The model demonstrates computational efficiency suitable for real-time applications, with 45.3 ms inference time enabling deployment in continuous monitoring scenarios. Cross-validation results confirm model robustness with consistent performance across data splits. Recent advances in transfer learning [
11], diffusion models [
12], and comprehensive machine learning surveys [
6,
7] provide valuable frameworks for future enhancement of the proposed approach.
However, emphasis must be placed on the fact that this work represents an initial technical exploration. The reliance on simulated abnormal patterns from healthy volunteers, rather than clinical data from diagnosed patients, limits immediate medical applicability. Comprehensive clinical validation, regulatory approval, and comparison with gold-standard polysomnography remain essential prerequisites for healthcare deployment.
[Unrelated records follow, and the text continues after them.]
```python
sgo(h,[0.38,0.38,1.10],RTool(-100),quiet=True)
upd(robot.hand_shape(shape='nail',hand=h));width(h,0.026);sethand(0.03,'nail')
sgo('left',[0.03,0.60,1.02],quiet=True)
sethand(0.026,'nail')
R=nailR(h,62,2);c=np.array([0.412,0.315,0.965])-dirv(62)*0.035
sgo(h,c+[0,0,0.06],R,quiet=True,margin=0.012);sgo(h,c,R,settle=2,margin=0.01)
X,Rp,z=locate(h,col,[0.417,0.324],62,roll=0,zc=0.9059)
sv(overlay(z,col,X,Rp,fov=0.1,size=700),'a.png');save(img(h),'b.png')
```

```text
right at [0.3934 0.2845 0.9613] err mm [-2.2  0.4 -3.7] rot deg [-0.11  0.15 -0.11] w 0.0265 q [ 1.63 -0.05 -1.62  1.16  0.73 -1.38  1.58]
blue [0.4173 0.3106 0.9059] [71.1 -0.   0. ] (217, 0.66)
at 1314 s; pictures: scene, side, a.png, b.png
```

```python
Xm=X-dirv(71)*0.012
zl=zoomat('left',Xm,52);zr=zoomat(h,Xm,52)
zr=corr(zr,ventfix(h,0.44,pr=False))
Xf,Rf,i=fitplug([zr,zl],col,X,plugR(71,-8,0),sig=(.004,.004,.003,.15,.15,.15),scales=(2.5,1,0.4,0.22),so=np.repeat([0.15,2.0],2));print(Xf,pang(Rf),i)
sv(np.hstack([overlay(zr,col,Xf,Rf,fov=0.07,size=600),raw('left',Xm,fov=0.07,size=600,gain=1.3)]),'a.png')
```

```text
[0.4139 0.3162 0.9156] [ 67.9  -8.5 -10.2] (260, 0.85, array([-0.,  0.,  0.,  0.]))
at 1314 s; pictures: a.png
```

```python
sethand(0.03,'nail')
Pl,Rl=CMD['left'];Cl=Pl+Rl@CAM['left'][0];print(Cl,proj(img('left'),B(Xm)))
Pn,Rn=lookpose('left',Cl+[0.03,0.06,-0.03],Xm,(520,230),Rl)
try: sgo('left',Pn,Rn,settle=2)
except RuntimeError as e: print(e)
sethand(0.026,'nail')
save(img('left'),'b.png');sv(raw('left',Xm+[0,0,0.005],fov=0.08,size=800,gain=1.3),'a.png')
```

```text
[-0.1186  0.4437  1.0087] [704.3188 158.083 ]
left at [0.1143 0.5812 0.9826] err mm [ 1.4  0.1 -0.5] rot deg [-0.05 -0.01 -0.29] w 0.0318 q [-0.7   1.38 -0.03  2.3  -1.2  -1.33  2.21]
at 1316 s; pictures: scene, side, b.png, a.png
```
Future research directions include clinical data collection from diverse patient populations, algorithm refinement with attention mechanisms for interpretability, hardware optimization for embedded systems, development of motion artifact rejection, and integration with existing medical infrastructure. Development of interpretability tools for clinical decision support represents an important next step toward practical implementation. Integration of recent advances, such as hybrid deep learning architectures [
21] and novel augmentation strategies, [
12] could further enhance system performance and robustness.